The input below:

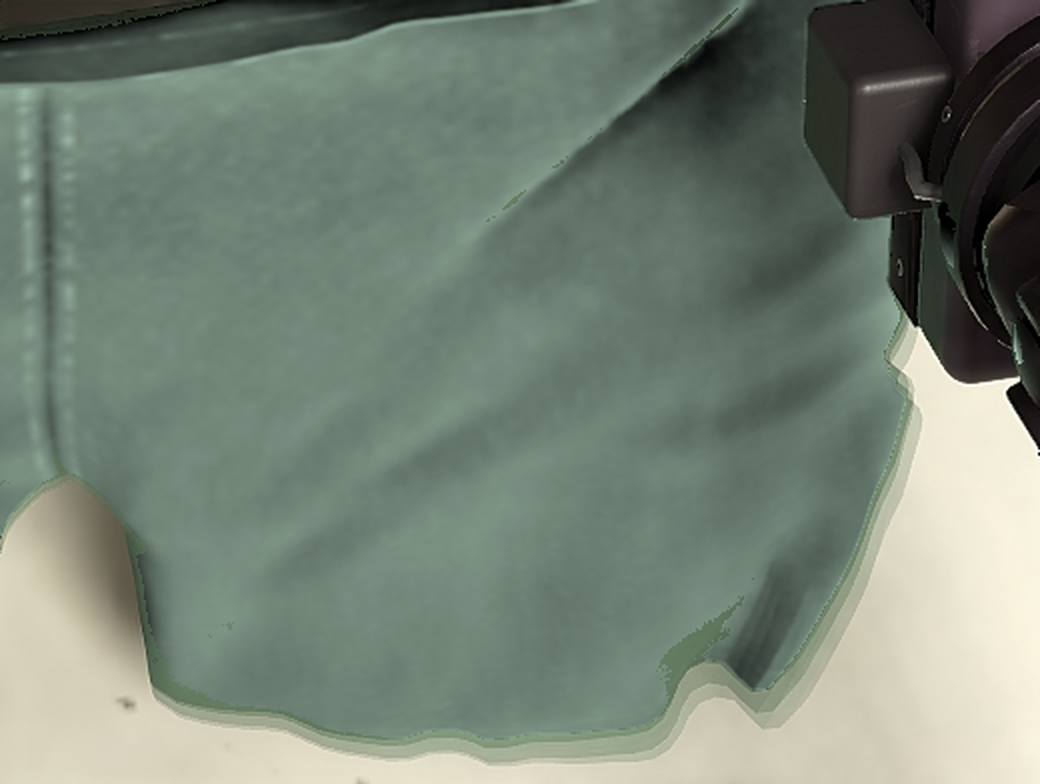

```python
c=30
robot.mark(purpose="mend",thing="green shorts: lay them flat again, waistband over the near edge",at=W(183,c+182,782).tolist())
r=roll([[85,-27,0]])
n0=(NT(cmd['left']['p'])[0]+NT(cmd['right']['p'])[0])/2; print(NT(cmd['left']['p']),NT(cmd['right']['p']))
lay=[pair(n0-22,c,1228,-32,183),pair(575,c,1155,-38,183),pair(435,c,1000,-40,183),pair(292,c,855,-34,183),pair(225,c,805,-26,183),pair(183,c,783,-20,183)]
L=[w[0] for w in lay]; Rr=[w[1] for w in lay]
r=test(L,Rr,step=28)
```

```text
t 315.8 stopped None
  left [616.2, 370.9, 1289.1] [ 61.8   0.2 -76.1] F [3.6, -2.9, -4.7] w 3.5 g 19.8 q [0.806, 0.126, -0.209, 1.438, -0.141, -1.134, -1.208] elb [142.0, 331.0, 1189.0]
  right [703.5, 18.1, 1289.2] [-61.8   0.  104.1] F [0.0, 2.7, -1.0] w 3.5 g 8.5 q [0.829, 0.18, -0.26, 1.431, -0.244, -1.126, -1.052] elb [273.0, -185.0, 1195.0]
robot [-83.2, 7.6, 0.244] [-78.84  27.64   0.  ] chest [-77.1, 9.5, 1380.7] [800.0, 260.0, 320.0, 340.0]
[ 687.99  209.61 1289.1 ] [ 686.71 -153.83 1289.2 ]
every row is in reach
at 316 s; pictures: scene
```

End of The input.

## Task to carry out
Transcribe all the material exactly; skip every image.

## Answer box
```python
c=30
robot.mark(purpose="mend",thing="green shorts: lay them flat again, waistband over the near edge",at=W(183,c+182,782).tolist())
r=roll([[85,-27,0]])
n0=(NT(cmd['left']['p'])[0]+NT(cmd['right']['p'])[0])/2; print(NT(cmd['left']['p']),NT(cmd['right']['p']))
lay=[pair(n0-22,c,1228,-32,183),pair(575,c,1155,-38,183),pair(435,c,1000,-40,183),pair(292,c,855,-34,183),pair(225,c,805,-26,183),pair(183,c,783,-20,183)]
L=[w[0] for w in lay]; Rr=[w[1] for w in lay]
r=test(L,Rr,step=28)
```

```text
t 315.8 stopped None
  left [616.2, 370.9, 1289.1] [ 61.8   0.2 -76.1] F [3.6, -2.9, -4.7] w 3.5 g 19.8 q [0.806, 0.126, -0.209, 1.438, -0.141, -1.134, -1.208] elb [142.0, 331.0, 1189.0]
  right [703.5, 18.1, 1289.2] [-61.8   0.  104.1] F [0.0, 2.7, -1.0] w 3.5 g 8.5 q [0.829, 0.18, -0.26, 1.431, -0.244, -1.126, -1.052] elb [273.0, -185.0, 1195.0]
robot [-83.2, 7.6, 0.244] [-78.84  27.64   0.  ] chest [-77.1, 9.5, 1380.7] [800.0, 260.0, 320.0, 340.0]
[ 687.99  209.61 1289.1 ] [ 686.71 -153.83 1289.2 ]
every row is in reach
at 316 s; pictures: scene
```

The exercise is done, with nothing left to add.